The Montana Department of Public Health and Human Services is projecting a budget shortfall of $34.4 million, staff told an interim budget committee this week.

Staff at the department are preparing a supplemental budget request, plan to dip into state special funds to cover the shortfall, and hope to avoid Medicaid provider rate cuts, they said during the Health and Human Services interim budget committee meeting. 

Four areas were identified by staff as shortfalls, with three relating to Medicaid: shortfalls in federal funding, state special funding and the general fund. Additionally, funding for the health care facilities division, which includes Montana State Hospital, was cut by $15 million in fiscal year 2026 and $20 million in 2027 after a last-minute House Bill 2 amendment. Some legislators during the 2025 Legislative session called to break up DPHHS and accused the agency of overspending.

The shortfall did not surprise DPHHS head Charlie Brereton.

“I feel like we’ve warned over and over that this was a possibility and likely a reality,” Brereton said. “And here we are today.”

There were multiple factors that created the shortfall, including taking a Legislative Fiscal Division projection over one from DPHHS related to Medicaid caseload projections.

Both the department and LFD estimate what they anticipate Medicaid expenses to be for the upcoming biennium, and a Legislative committee then has the option to look at those estimates, Natalie Smitham, the Chief Financial Officer at DPHHS, told the committee at the Tuesday meeting. 

“LFD’s estimates were lower than the estimates put forward by the Department, and those were the ones that were adopted,” Smitham told the committee. “Projections or actual expenses for the Medicaid program essentially came in higher than those projections that were adopted.”

Rep.
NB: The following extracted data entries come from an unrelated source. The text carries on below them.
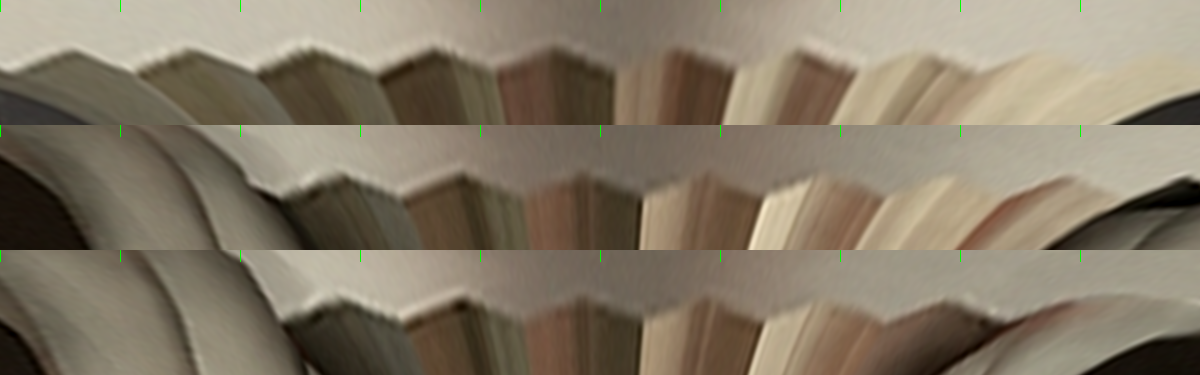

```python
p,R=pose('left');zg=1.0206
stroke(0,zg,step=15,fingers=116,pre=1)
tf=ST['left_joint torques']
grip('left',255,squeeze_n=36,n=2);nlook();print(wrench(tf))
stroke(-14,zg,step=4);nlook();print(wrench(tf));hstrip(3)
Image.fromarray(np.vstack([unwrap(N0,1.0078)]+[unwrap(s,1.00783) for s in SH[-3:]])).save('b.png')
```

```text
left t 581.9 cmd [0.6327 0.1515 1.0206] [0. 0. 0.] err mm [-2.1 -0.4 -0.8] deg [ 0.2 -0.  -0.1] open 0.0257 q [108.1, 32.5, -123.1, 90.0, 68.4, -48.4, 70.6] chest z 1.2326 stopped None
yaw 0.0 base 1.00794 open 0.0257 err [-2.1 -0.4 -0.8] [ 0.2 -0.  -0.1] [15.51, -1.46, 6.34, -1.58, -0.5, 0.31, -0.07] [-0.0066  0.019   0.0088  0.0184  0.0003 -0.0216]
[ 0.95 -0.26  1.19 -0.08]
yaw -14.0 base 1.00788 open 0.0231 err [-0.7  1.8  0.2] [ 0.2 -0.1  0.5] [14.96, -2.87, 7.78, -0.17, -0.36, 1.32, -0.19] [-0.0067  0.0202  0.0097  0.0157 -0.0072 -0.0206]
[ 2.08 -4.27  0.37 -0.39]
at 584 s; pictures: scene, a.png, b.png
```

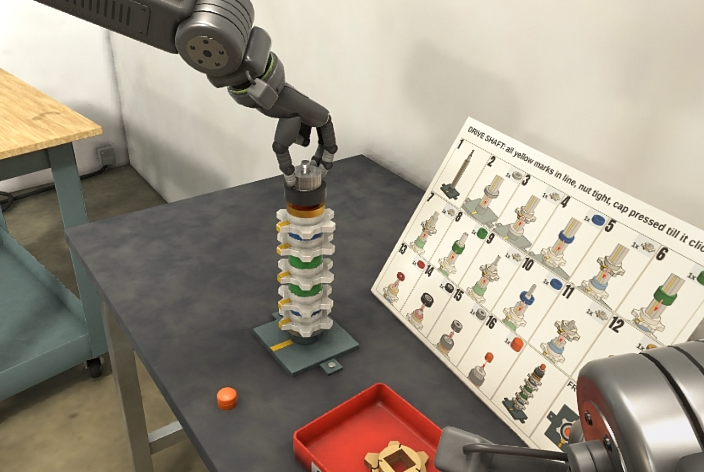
Jane Gillette, the chairperson of the committee, said “we knew there was a risk,” adding that the rush to finish the session and pass a “balanced budget” also partly created the situation. Provider rates were also increased.

“We were trying to get a balanced budget so that we could pass it, like, leave and go home and pretend we passed a balanced budget,” Gillette, a Three Forks Republican, said.
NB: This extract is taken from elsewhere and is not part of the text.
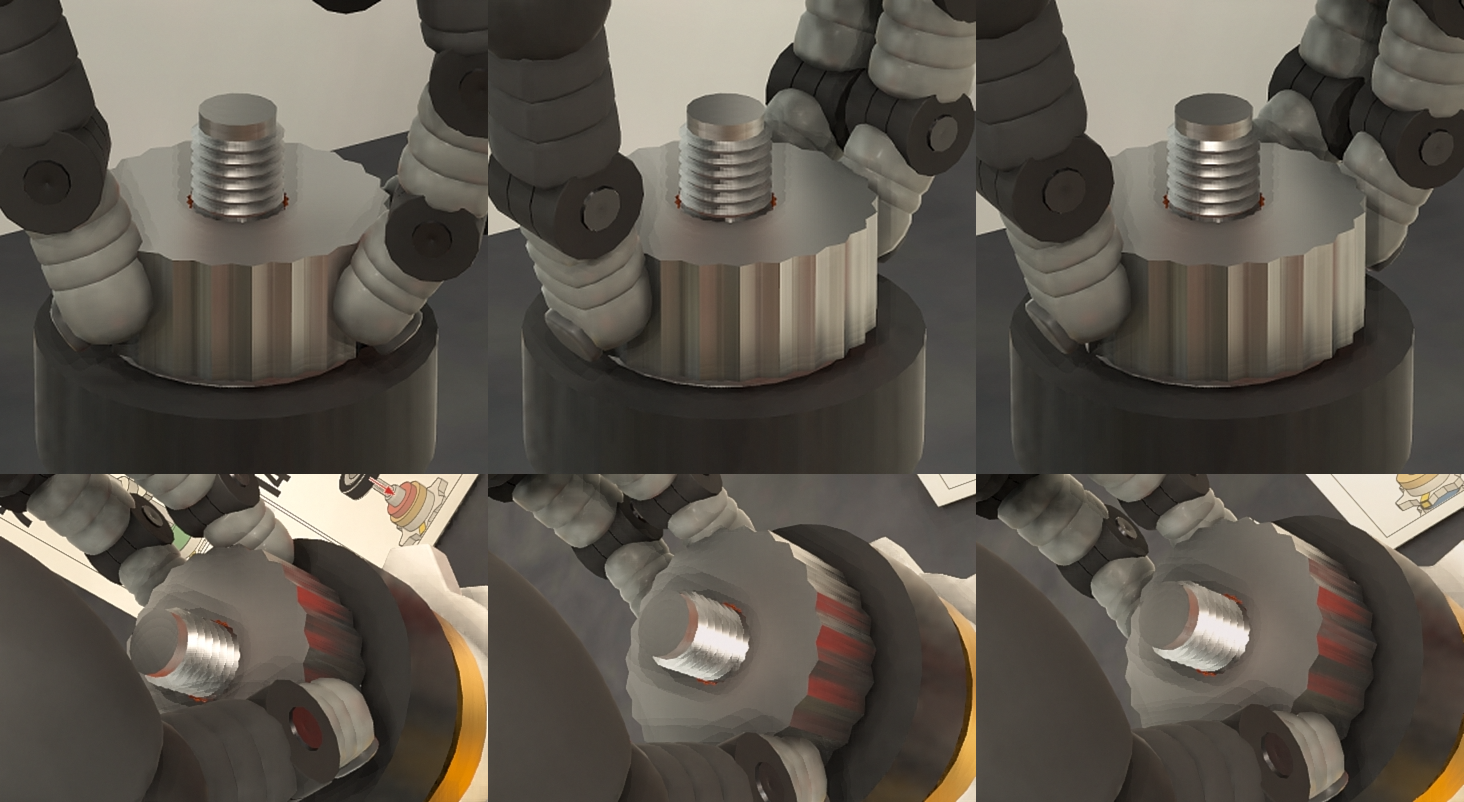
In response to the funding shortfall, Smitham explained how they were planning to use some state special funds to cover costs for fiscal year 2026 and then ask for more money for the 2027 fiscal year. Because the supplemental budget request is being asked for now, DPHHS is also statutorily required to show its own cost-saving measures.

Brereton said he’d like to avoid cuts to provider rates. Nursing homes and youth group homes are among providers who utilize Medicaid.

“While I absolutely cannot guarantee this on the record on the spot today, what we would love to do is maintain provider rates where they’re at and do everything in our power to prevent rate cuts,” Brereton said, adding they are considering foregoing “an additional rate increase in the second year of the biennium in an attempt to prevent system-wide destabilization.”

Other options are also being considered, Smitham told the committee.

“Our plan to address those shortfalls and meet that statutory requirement is to consider not implementing provider rate increases in fiscal year 2027,” Smitham said, adding they “will also consider the reduction, suspension or elimination of optional benefits in the Medicaid program.”

They’re looking at all provider types, Smitham said, who added “no decisions have been made” regarding who would be impacted.

Rep. Mary Caffero, a Helena Democrat who has advocated for years for Montanans who rely on Medicaid, told the committee the shortfall was “a bomb.”